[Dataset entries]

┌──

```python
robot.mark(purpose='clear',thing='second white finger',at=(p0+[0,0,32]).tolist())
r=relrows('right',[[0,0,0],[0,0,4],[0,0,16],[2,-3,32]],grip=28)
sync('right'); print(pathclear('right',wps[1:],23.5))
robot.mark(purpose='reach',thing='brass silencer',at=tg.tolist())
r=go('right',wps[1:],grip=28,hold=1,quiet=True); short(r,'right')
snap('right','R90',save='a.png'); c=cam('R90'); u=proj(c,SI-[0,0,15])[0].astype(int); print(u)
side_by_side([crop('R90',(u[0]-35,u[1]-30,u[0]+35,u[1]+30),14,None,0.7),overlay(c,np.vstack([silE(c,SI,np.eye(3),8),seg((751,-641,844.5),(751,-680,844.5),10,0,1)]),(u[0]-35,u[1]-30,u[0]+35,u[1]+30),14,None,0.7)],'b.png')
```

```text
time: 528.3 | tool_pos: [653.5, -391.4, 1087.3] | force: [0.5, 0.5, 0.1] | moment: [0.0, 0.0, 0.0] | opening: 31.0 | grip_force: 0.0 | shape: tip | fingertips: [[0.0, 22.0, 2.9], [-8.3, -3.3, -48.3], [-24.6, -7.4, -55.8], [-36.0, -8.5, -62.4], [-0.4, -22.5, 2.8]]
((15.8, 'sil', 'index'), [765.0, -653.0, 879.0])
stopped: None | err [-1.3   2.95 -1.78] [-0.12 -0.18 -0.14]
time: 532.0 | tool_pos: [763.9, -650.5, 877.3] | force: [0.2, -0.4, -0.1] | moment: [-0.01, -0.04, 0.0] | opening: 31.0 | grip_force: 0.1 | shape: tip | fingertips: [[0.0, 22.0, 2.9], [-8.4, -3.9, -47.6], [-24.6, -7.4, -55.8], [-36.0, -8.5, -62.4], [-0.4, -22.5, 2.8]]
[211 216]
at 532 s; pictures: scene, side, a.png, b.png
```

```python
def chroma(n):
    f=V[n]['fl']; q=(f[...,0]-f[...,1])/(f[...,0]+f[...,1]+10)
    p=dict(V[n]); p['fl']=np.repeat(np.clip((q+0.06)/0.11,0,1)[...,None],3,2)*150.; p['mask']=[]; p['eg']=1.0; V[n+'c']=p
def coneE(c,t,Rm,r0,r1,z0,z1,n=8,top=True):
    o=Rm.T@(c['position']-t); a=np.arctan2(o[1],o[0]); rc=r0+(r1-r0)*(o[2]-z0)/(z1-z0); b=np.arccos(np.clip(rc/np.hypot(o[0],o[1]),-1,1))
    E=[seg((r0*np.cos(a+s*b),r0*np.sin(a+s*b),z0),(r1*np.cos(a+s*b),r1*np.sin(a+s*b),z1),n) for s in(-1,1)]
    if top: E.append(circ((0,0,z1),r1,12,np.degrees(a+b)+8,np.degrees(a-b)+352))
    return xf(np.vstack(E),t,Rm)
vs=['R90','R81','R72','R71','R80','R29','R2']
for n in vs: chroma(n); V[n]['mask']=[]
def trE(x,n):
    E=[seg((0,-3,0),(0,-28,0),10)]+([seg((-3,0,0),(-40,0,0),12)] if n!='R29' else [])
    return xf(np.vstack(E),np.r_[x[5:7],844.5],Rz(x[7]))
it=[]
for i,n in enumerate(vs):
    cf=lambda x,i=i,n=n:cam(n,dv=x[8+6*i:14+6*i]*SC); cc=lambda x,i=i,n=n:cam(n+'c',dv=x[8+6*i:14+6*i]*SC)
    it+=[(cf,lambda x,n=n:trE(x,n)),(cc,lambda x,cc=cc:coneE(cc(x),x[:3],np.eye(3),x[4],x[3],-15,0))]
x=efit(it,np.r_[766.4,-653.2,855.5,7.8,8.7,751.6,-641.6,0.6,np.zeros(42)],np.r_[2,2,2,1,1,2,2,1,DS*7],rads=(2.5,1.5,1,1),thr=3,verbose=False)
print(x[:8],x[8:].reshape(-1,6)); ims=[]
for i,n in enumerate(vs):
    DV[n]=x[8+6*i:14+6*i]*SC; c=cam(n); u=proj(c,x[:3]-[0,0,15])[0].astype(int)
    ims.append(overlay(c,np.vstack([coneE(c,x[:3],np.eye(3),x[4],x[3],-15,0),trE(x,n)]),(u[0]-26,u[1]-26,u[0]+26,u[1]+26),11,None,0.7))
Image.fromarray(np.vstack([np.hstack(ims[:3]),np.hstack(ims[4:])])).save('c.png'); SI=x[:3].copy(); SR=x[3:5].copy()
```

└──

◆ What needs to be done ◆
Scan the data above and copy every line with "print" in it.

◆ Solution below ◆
sync('right'); print(pathclear('right',wps[1:],23.5))
snap('right','R90',save='a.png'); c=cam('R90'); u=proj(c,SI-[0,0,15])[0].astype(int); print(u)
print(x[:8],x[8:].reshape(-1,6)); ims=[]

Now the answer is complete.